Hi, WIth the latest HA release (2023. Sept), there is no option on the Create user step to choose a restore from a backup.
Do you know how can it be restored then?

Patrick
December 18, 2023 5:26 am

Hi Derek Thank you for the post. The challenge of course is to keep a web service running to view the processes. You can use the observer service to see the process: Home Assistant observer Or, when adding a monitor and keyboard, you can use the following command to see what is currently processing: ha jobs info You will get a json output of the overall restore job running and the sub job what is currently beeing restored. What is also important to note, the home assistant requires internet access to be able to download the missing addons as the backup… Read more »

Neil
January 17, 2024 4:23 am

Thanks for this, >1Gb restore worked for me. I had tried before without using the samba copy and I don’t think it worked but I think I connected via http not https!

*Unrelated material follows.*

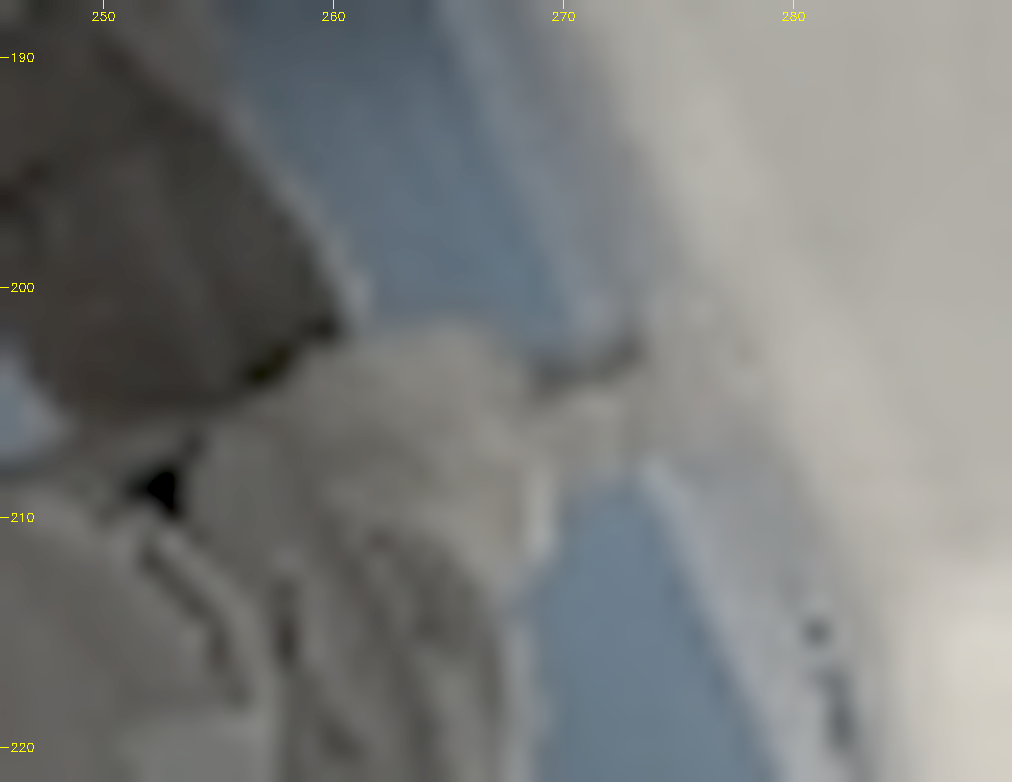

The tip from Derek (jobs info) was useful to know progress, using proxmox console.

My disk usage on the original was ~60Gb but after restore it is only 20Gb – not sure why that is.

Neil
January 20, 2024 2:17 am
Reply to  Neil

The extra data were the local backups, they are not restored but can be copied across.

Ricky
April 3, 2024 9:17 pm

I’m trying it migrate HA to a smaller machine (both HAOS on proxmox). Existing is 16GB RAM, 512GB SSD. I want to migrate to a SFF machine with 8GB RAM, 64GB SSD. I install HAOS, and it seems fine, but when I run “restore”, it never comes back, and I have to wipe the VM and start again. I deleted the database, to reduce my full backup to 300MB, but still no luck. My Any ideas?

Matt
May 18, 2024 12:42 pm

Thanks for the great writeup! I’m curious if anyone has restored a backup from an older version of Home Assistant to a newer version. In my case I’m planning to migrate from a docker / supervisor setup to a Proxmox setup but my current version of HA (2023.11.3) can’t be upgraded first because of…reasons. Will I be ok to restore a backup from that older version to the latest 2024.04.23 or should I build my Proxmox instance with my older version?